Народ двинулся обратно, где его уже ждали стрелецкие полки и иностранные наемники. Царь приказал разогнать собравшихся: в результате до тысячи человек было убито и утоплено, а еще до 3 тысяч арестовано. Бунтовщиков пытали, отсекали руки, ноги и пальцы, клеймили лица и в итоге сослали на вечное поселение в самые дальние уголки той Руси: в Сибирь, Казань, Астрахань. Некоторым «повезло» еще больше — их с завязанными руками посадили в большие лодки и потопили в Москве-реке. Помимо этого всех грамотных москвичей обязали сдать образцы почерка для выявления «авторства» листовок, правда зачинщиков так и не нашли.
Все эти события происходили, напомню, при «отреформированных» институтах, которые в угоду моменту с легкостью необычайной были попраны.
Медные деньги? Ах, да — их выпуск был прекращен в следующем 1663 году.
«Неопытные были, — скажет кто-то, — теории не ведали. Главное, что институты работали исправно». Поразительно, но ровно такая же история, правда, не «медная», а «ассигнационная», повторилась через столетие при Екатерине II.
В 1769 году Екатерина ввела бумажные ассигнации, таившие соблазн воспользоваться печатным станком для решения политических и хозяйственных проблем.
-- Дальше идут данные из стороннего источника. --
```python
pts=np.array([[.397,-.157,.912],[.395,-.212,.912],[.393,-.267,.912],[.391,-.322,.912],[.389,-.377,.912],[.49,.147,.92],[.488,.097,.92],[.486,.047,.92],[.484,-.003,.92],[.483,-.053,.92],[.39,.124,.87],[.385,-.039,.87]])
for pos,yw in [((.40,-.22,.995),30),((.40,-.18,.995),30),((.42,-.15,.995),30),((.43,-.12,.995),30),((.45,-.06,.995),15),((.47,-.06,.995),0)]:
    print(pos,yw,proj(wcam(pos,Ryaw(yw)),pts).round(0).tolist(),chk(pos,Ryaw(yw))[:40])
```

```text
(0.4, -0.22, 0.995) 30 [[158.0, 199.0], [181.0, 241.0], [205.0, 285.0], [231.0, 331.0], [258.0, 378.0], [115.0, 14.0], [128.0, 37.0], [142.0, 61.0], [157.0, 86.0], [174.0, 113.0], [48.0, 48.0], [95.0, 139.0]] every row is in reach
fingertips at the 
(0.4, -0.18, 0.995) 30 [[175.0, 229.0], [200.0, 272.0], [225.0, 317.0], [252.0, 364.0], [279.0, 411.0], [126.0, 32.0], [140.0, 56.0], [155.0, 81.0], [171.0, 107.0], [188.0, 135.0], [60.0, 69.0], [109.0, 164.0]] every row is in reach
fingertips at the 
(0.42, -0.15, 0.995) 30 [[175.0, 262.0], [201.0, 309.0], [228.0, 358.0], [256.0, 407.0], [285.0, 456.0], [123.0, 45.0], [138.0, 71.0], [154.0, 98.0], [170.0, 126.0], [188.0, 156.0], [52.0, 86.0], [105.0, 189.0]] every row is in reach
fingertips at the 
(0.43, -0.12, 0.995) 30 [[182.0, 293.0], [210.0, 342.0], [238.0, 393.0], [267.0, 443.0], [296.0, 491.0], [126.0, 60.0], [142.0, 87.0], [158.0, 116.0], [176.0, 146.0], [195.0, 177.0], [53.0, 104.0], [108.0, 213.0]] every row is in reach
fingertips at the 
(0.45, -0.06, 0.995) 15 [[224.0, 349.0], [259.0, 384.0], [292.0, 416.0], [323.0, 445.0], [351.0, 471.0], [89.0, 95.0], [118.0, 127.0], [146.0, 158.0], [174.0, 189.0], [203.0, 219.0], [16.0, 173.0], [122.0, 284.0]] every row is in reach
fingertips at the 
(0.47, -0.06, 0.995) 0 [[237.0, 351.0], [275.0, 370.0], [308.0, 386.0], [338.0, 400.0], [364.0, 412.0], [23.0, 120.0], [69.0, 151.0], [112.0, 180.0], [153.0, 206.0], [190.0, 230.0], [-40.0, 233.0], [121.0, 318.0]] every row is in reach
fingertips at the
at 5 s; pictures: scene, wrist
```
Чем екатерининские царедворцы беззастенчиво пользовались: если в 1769 году общая сумма выпущенных ассигнаций составляла менее 3 млн рублей, а курс ассигнационного рубля к серебряному составлял 0,99/1, то в 1796 году объем ассигнаций достиг без малого 158 млн рублей при курсе 0,79/1 (в 1800 году при Павле I — соответственно, 213 млн рублей и 0,66/1).
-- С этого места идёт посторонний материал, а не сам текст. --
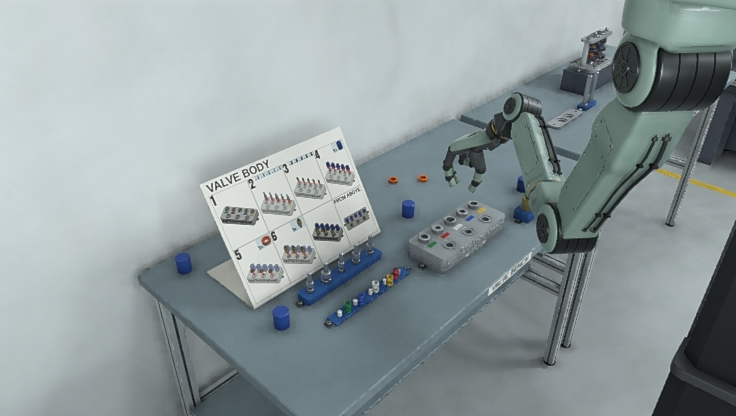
Больше того, эмиссионных денег катастрофически не хватало, и екатерининское правительство все активнее прибегало к внешним займам. В 1787–1792 годах было сделано внешних долгов на 39 млн рублей, в шесть раз больше, чем за предыдущие 20 лет. В 1793 году только выплаты процентов поглощали сумму, эквивалентную 4/5 таможенных доходов. При этом двор и правительство чувствовали себя великолепно.
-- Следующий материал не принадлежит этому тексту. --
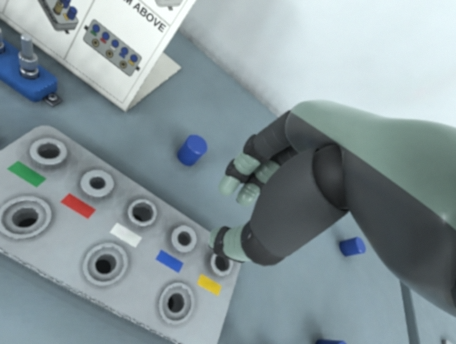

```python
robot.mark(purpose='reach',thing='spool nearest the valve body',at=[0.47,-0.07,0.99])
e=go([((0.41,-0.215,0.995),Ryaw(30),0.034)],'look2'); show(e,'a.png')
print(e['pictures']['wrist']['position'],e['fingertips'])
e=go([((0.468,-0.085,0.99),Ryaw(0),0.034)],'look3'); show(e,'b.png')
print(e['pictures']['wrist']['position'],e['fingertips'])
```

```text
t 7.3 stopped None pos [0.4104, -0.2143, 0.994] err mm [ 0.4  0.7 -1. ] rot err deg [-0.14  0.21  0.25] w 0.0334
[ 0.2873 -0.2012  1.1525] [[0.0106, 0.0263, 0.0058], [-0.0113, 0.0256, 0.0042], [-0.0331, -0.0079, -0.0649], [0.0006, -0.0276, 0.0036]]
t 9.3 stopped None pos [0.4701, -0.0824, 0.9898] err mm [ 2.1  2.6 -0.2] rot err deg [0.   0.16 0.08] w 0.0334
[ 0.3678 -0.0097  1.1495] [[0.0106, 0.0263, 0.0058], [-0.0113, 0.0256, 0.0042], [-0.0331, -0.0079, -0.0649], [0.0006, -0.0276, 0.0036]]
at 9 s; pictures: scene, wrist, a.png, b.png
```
Сегодня нам говорят о безальтернативности очередной реформы институтов. Причем громче всех об этом кричат те, кто лично повинен в дефиците пенсионной системы, сокращении расходов на образование и медицину, высоких процентных ставках по кредитам, уничтожении через заоблачный обменный курс остатков промышленности, направлении российских нефтегазовых доходов на поддержку американского правительства. Но главное — именно они когда-то устанавливали нынешние правила игры (те самые институты).
Всюду облажались. Теперь, чтобы закрепиться при власти, им требуется перестройка. А нам?